Lentil Selection to Reduce Dietary Intake of Arsenic

This proposal addresses the BIOAg priority area: Breeding, varietal selection, management practices, processing, or marketing practices to increase food quality, nutrition, safety, or access.

Arsenic contaminates soil and water in many areas around the world. Fruit growing areas of Washington are contaminated from lead arsenate use as an insecticide. Other regions have natural deposits or human-exacerbated exposure.

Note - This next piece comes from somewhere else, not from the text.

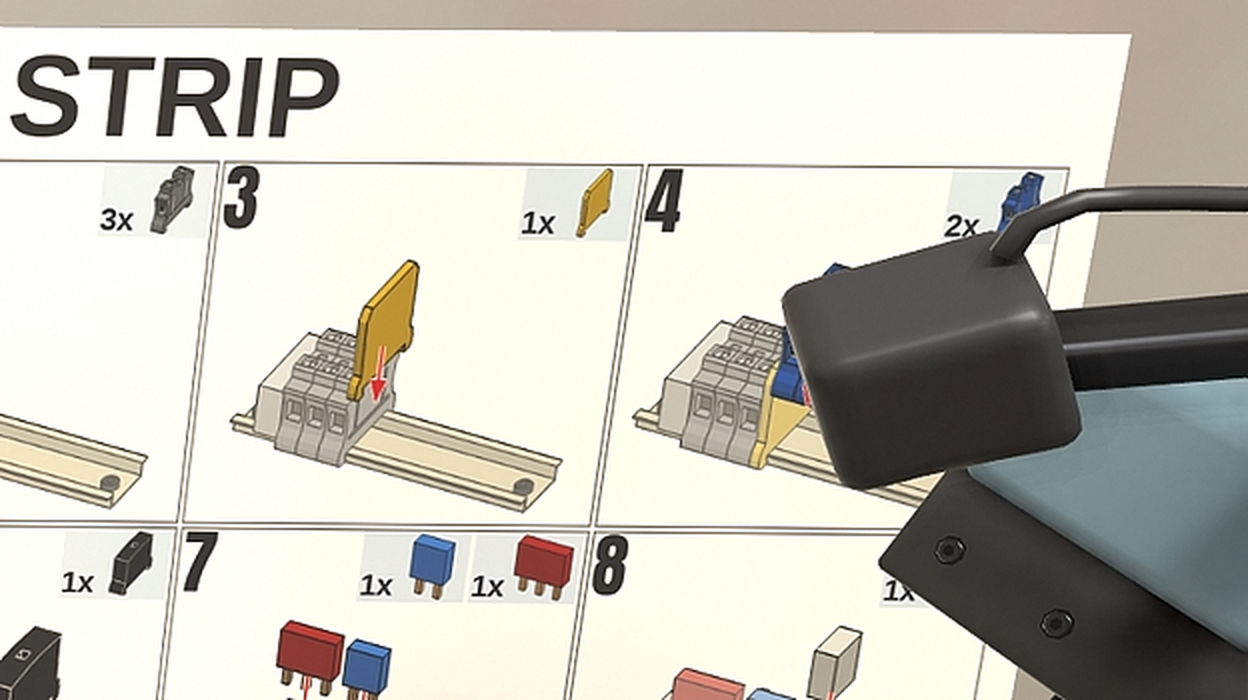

The worst known problem is in Bangladesh, where arsenic was recently estimated to cause fully 1 in 5 deaths. Humans are consuming dangerous amounts of arsenic both by drinking contaminated water, and by eating crops that have accumulated arsenic from contaminated irrigation water. Lentils are a principle source of protein in the human diet and are known to accumulate arsenic.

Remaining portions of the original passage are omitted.